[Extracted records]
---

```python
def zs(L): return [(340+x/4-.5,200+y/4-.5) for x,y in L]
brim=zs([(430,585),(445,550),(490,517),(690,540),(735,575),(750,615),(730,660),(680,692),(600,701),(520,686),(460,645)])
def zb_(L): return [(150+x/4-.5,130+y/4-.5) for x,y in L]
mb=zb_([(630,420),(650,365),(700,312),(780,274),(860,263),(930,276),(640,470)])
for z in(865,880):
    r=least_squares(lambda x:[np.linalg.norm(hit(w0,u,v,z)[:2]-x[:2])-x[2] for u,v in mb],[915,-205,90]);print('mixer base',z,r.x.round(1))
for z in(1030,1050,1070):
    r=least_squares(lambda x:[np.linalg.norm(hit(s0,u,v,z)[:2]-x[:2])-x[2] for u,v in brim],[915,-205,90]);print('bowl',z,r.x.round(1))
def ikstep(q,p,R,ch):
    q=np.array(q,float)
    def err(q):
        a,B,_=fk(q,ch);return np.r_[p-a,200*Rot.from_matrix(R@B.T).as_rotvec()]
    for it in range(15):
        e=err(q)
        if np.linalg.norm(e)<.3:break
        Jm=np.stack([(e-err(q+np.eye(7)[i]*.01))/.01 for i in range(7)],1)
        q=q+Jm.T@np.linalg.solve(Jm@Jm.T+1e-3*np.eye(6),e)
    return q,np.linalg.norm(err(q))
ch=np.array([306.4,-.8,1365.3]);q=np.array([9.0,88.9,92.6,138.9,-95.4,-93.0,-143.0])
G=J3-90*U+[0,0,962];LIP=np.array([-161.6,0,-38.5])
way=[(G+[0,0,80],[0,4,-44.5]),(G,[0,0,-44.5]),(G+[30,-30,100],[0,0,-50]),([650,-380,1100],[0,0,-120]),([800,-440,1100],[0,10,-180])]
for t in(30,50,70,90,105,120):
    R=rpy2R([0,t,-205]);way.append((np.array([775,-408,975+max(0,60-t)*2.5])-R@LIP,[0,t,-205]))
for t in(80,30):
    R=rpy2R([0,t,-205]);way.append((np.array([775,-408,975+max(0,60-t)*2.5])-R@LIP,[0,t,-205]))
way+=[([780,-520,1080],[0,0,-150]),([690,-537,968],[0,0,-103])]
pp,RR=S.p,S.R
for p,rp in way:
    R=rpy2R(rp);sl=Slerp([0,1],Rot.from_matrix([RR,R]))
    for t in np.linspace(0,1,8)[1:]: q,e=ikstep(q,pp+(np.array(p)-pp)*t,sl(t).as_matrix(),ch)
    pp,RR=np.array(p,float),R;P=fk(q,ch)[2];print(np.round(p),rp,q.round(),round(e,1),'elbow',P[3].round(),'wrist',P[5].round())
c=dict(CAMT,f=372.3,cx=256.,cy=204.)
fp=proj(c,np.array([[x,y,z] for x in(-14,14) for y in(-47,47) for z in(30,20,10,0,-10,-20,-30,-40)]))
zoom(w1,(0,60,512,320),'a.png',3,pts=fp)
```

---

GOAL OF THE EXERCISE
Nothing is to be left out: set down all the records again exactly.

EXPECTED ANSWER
```python
def zs(L): return [(340+x/4-.5,200+y/4-.5) for x,y in L]
brim=zs([(430,585),(445,550),(490,517),(690,540),(735,575),(750,615),(730,660),(680,692),(600,701),(520,686),(460,645)])
def zb_(L): return [(150+x/4-.5,130+y/4-.5) for x,y in L]
mb=zb_([(630,420),(650,365),(700,312),(780,274),(860,263),(930,276),(640,470)])
for z in(865,880):
    r=least_squares(lambda x:[np.linalg.norm(hit(w0,u,v,z)[:2]-x[:2])-x[2] for u,v in mb],[915,-205,90]);print('mixer base',z,r.x.round(1))
for z in(1030,1050,1070):
    r=least_squares(lambda x:[np.linalg.norm(hit(s0,u,v,z)[:2]-x[:2])-x[2] for u,v in brim],[915,-205,90]);print('bowl',z,r.x.round(1))
def ikstep(q,p,R,ch):
    q=np.array(q,float)
    def err(q):
        a,B,_=fk(q,ch);return np.r_[p-a,200*Rot.from_matrix(R@B.T).as_rotvec()]
    for it in range(15):
        e=err(q)
        if np.linalg.norm(e)<.3:break
        Jm=np.stack([(e-err(q+np.eye(7)[i]*.01))/.01 for i in range(7)],1)
        q=q+Jm.T@np.linalg.solve(Jm@Jm.T+1e-3*np.eye(6),e)
    return q,np.linalg.norm(err(q))
ch=np.array([306.4,-.8,1365.3]);q=np.array([9.0,88.9,92.6,138.9,-95.4,-93.0,-143.0])
G=J3-90*U+[0,0,962];LIP=np.array([-161.6,0,-38.5])
way=[(G+[0,0,80],[0,4,-44.5]),(G,[0,0,-44.5]),(G+[30,-30,100],[0,0,-50]),([650,-380,1100],[0,0,-120]),([800,-440,1100],[0,10,-180])]
for t in(30,50,70,90,105,120):
    R=rpy2R([0,t,-205]);way.append((np.array([775,-408,975+max(0,60-t)*2.5])-R@LIP,[0,t,-205]))
for t in(80,30):
    R=rpy2R([0,t,-205]);way.append((np.array([775,-408,975+max(0,60-t)*2.5])-R@LIP,[0,t,-205]))
way+=[([780,-520,1080],[0,0,-150]),([690,-537,968],[0,0,-103])]
pp,RR=S.p,S.R
for p,rp in way:
    R=rpy2R(rp);sl=Slerp([0,1],Rot.from_matrix([RR,R]))
    for t in np.linspace(0,1,8)[1:]: q,e=ikstep(q,pp+(np.array(p)-pp)*t,sl(t).as_matrix(),ch)
    pp,RR=np.array(p,float),R;P=fk(q,ch)[2];print(np.round(p),rp,q.round(),round(e,1),'elbow',P[3].round(),'wrist',P[5].round())
c=dict(CAMT,f=372.3,cx=256.,cy=204.)
fp=proj(c,np.array([[x,y,z] for x in(-14,14) for y in(-47,47) for z in(30,20,10,0,-10,-20,-30,-40)]))
zoom(w1,(0,60,512,320),'a.png',3,pts=fp)
```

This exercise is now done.